They couch it in terms of a women’s issue, which ignores the fact that well over a third of those affected are men.

I am one of these. I worked for a couple years in Ireland in the 1970s, before going overseas to study and work for some 20 years.

When I returned in 1999 I got a job in Ireland and worked till my retirement (forced by government public service policy) in 2016.

Combining my earlier earnings with those after my return to Ireland, I had well over 20 years of PRSI paid. An American colleague of mine arrived in Ireland the same year, 1999, and worked till I think 2011. That’s 12 years. In other words, I worked on for five years after he had retired, having also worked here for years before he came to Ireland.

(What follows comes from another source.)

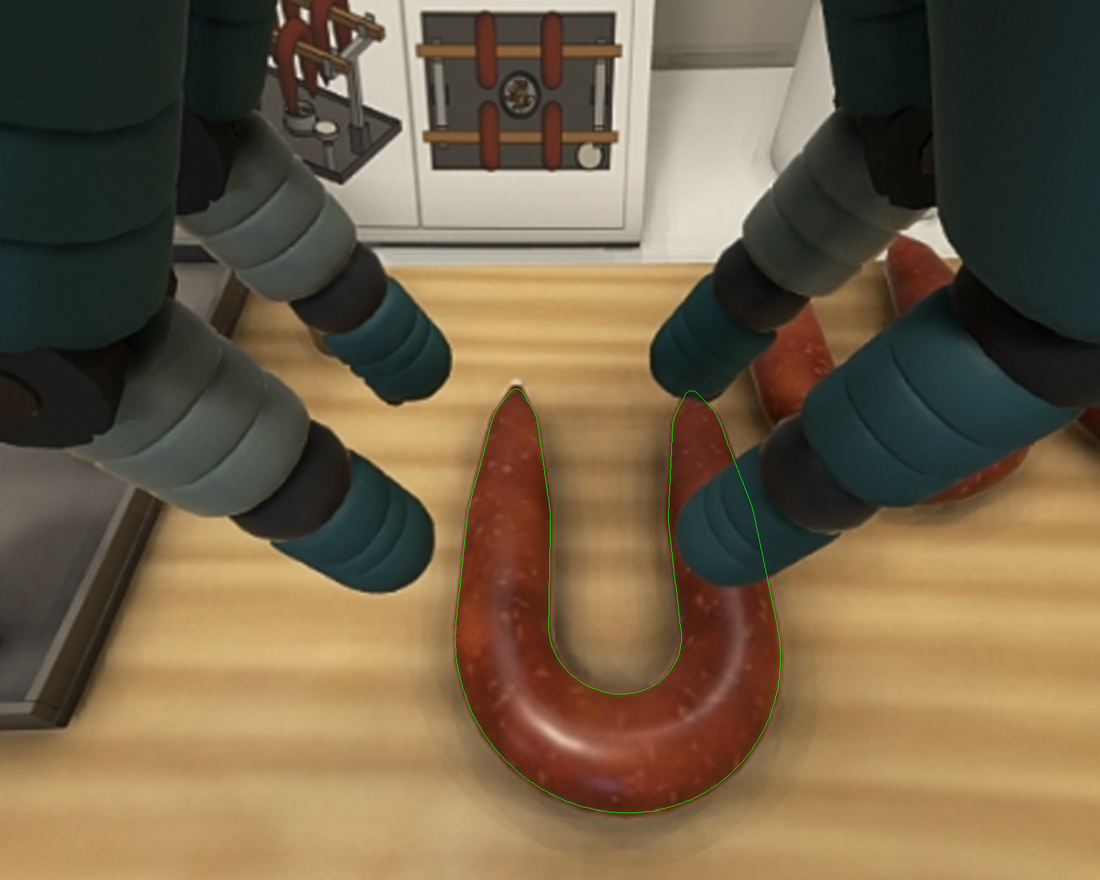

This American colleague, despite having much fewer contributi­ons, receives a full Irish State pension. Though I have nearly double his contributi­on, I receive only 85%.

It’s worse, because my wife, who is my dependent, also has her payment reduced to 85%. We lose about €50 a week, or more than €2,000 a year, because of Joan Burton’s extraordin­ary decision, one now ratified by Social Protection Minister Regina Doherty.

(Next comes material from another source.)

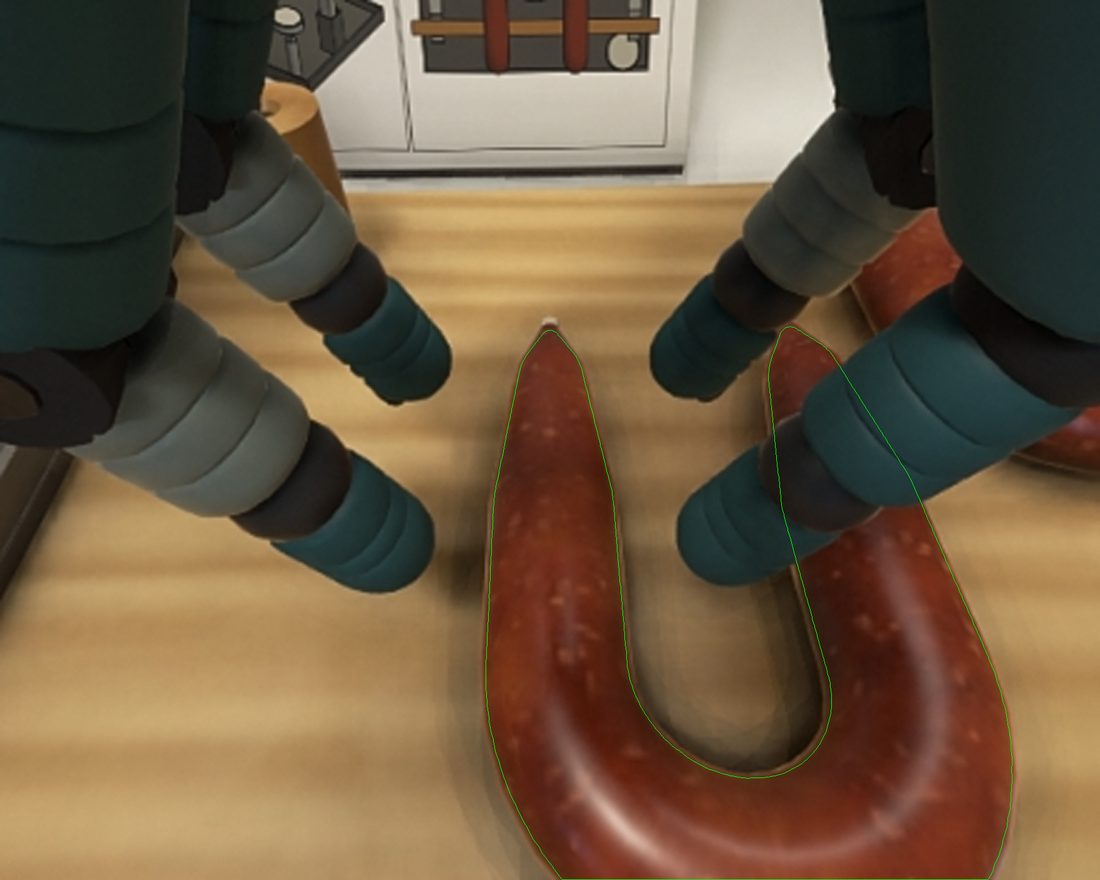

Ms Doherty’s talk of fixing this in 2020 – but only for those retiring after then – is unacceptab­le. It represents an anti-women, antimen and anti-elderly policy, which surely could not stand scrutiny by an external court.

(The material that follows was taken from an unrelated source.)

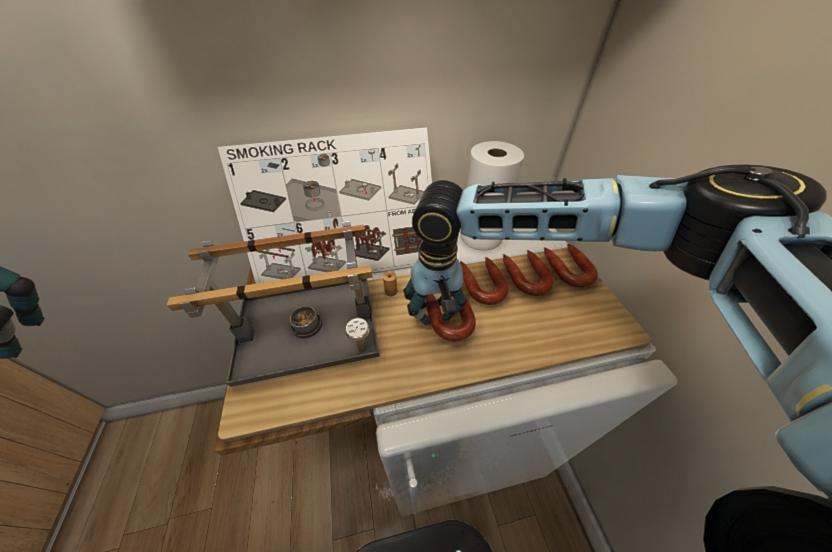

‘We have been stealing from you and will keep stealing from you’ is what it amounts to.

DAVID BARNWELL, Mullingar, Co. Westmeath.

We can’t stay silent

EXPOSING the truth with regard to wrongdoing often imposes costs on the whistleblo­wer and can be dangerous.

The other side of the coin is that staying silent and failing to expose wrongdoing allows the wrongdoing to continue and may put many others in danger.

The child abuse scandals in Ireland continued for so long because many people who knew about these abuses remained silent. The recent exposure of widespread sexual abuse of women is to be welcomed, but we must also condemn the failures by far too many to expose the abusers.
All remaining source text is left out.